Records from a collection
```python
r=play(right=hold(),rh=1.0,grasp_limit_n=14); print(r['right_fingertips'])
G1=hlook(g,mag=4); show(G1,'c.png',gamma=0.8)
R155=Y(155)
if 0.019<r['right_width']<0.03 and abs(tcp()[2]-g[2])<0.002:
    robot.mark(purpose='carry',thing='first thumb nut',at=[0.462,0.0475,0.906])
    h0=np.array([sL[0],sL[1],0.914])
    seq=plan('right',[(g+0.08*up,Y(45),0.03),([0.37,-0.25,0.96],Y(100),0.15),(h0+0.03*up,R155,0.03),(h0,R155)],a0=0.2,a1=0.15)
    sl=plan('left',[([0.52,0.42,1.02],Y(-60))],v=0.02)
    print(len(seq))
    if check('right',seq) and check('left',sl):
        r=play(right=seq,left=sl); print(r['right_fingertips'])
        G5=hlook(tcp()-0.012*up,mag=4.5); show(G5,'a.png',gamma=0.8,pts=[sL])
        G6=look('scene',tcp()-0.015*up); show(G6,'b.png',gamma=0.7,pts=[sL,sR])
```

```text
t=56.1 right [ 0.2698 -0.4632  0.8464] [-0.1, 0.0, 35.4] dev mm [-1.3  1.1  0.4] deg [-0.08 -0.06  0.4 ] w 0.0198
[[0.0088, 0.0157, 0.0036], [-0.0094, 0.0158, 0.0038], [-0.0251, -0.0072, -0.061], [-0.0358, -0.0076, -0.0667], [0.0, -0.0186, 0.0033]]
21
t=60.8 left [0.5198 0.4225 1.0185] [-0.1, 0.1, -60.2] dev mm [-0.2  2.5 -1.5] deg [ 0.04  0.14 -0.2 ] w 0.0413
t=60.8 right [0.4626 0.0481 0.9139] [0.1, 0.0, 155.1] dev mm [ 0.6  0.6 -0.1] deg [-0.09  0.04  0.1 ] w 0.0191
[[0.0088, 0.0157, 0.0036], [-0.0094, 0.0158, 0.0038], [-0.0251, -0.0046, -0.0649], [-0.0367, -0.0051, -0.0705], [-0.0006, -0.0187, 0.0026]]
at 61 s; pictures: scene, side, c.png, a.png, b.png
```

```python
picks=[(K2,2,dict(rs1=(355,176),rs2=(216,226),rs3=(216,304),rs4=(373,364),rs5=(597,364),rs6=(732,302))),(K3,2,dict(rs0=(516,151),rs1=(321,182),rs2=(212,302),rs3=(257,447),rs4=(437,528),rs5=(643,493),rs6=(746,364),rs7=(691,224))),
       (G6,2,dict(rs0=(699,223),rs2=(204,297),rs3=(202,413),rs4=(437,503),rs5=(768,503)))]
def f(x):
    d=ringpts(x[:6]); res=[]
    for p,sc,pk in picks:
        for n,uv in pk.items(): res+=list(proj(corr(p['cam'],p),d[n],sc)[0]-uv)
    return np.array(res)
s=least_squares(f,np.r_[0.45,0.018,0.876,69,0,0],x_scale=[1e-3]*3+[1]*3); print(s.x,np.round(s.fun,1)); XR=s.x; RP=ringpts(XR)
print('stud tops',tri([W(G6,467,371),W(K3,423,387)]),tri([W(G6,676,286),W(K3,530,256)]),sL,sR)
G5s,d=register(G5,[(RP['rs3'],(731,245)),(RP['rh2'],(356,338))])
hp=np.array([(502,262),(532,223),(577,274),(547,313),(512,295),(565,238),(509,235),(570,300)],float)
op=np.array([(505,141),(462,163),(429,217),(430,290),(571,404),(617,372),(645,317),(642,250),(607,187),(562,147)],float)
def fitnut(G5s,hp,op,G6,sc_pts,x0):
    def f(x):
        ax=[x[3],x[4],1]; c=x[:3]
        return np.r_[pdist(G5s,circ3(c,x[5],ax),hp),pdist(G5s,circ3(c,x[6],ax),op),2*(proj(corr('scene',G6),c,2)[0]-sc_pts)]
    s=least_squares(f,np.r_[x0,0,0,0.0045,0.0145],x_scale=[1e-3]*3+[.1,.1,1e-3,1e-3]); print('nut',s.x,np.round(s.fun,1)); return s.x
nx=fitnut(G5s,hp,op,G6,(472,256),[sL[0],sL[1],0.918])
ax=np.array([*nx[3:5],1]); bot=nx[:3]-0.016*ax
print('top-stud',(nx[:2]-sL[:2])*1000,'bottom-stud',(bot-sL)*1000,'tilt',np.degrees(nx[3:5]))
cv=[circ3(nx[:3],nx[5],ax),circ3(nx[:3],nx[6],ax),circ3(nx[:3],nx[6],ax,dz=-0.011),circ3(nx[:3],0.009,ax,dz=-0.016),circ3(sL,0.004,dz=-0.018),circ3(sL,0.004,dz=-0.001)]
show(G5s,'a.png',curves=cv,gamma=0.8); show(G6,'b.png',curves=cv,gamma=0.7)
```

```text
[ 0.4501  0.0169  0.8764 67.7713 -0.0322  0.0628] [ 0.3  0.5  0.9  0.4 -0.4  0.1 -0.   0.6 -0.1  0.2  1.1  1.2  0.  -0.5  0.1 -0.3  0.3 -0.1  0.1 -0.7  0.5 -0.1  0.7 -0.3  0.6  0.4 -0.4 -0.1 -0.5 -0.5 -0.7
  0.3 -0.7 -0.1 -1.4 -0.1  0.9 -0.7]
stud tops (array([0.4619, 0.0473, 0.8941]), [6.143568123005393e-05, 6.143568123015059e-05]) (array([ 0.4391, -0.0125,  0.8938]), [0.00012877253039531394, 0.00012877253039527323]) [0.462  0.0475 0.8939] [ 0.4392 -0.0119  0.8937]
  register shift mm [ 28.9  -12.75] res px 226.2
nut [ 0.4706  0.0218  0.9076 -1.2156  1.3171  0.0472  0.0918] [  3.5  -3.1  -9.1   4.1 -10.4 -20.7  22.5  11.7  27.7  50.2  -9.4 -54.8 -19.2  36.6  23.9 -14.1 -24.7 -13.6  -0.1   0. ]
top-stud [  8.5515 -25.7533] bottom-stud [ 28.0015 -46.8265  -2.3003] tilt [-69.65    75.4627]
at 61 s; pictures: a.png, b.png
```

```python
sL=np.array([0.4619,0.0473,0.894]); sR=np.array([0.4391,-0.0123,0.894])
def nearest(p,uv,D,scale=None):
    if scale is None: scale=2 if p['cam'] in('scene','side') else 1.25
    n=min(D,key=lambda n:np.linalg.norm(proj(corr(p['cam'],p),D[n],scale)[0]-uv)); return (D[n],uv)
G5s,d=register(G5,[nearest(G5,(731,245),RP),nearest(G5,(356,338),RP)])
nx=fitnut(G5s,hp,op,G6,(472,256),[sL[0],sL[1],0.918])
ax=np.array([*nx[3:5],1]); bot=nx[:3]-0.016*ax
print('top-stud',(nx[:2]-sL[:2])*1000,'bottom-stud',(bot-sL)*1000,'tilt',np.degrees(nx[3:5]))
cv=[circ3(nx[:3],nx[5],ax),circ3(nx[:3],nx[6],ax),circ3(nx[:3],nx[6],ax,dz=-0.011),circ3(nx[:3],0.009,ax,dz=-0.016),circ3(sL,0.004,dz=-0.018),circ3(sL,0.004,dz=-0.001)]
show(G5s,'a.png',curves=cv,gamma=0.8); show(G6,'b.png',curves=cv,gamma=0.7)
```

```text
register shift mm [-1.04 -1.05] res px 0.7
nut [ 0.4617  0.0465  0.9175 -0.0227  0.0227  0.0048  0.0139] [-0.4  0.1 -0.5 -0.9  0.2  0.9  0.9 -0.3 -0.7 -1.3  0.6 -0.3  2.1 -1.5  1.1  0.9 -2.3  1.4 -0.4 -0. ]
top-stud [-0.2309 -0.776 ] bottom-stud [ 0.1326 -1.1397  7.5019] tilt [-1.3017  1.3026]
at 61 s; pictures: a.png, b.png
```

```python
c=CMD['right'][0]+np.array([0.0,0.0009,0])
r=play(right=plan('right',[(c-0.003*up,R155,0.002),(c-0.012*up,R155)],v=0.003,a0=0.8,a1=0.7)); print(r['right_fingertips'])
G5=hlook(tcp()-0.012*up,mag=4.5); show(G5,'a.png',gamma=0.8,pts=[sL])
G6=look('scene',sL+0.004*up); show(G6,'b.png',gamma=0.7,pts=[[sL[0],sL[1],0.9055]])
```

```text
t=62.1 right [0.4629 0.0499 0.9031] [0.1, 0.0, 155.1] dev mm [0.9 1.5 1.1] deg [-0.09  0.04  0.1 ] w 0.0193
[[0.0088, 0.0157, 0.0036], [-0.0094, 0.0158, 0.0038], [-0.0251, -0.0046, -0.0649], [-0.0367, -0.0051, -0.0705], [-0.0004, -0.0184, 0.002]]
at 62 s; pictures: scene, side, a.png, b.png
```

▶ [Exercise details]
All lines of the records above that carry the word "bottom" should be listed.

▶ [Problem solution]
print('top-stud',(nx[:2]-sL[:2])*1000,'bottom-stud',(bot-sL)*1000,'tilt',np.degrees(nx[3:5]))
top-stud [  8.5515 -25.7533] bottom-stud [ 28.0015 -46.8265  -2.3003] tilt [-69.65    75.4627]
print('top-stud',(nx[:2]-sL[:2])*1000,'bottom-stud',(bot-sL)*1000,'tilt',np.degrees(nx[3:5]))
top-stud [-0.2309 -0.776 ] bottom-stud [ 0.1326 -1.1397  7.5019] tilt [-1.3017  1.3026]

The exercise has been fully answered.